The upper end edge of the pair of legs is configured to form the diagonal cut line and the horizontal cut line, and the predetermined reflection surface area is formed by the reflection surface The vehicle headlight according to claim 1, further comprising a reflection surface area located between the shadows of the pair of legs formed in the vehicle. 4. A vertical cross-sectional shape of each of the substantially upper half reflecting surface region and the predetermined reflecting surface region is set to be a parabolic shape, and a parabolic axis of the predetermined reflecting surface region is set to be substantially the parabolic axis. Set downward with respect to the parabolic axis of the half reflective surface area,
The vehicle headlight according to any one of claims 1 to 3, wherein: 5. The vertical cross-sectional shape of each of the substantially upper half reflecting surface region and the predetermined reflecting surface region is set to be a parabolic shape, and the parabolic axis of the predetermined reflecting surface region is substantially parabolic.
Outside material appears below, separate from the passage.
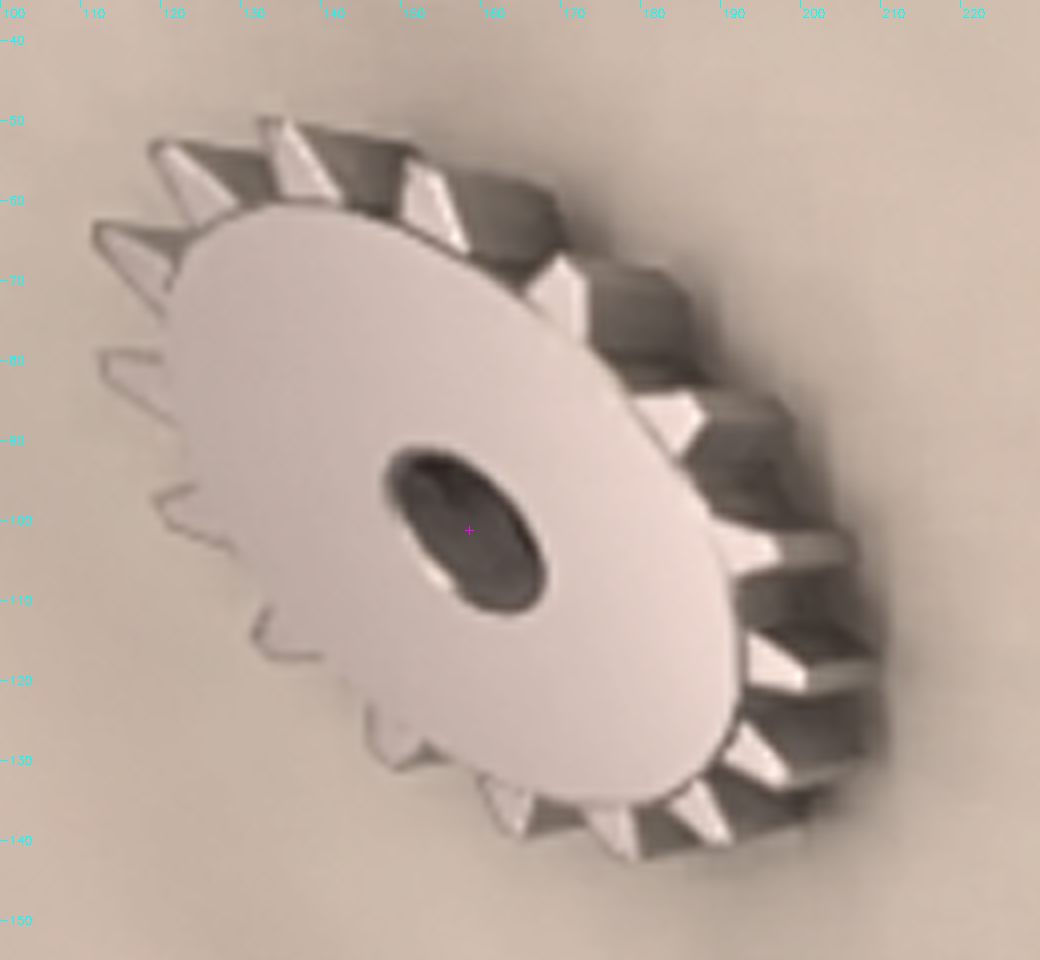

The vehicle headlight according to any one of claims 1 to 4, wherein the headlamp is set at a position below a parabolic axis of a half reflecting surface area. 6. The vertical cross-sectional shape of each of the substantially upper half reflecting surface region and the predetermined reflecting surface region is set to a parabolic shape, and the parabolic focal length of the predetermined reflecting surface region is substantially equal to the parabolic focal length. The vehicle headlight according to any one of claims 1 to 5, wherein the value is set to be longer than the parabolic focal length of the upper half reflecting surface area.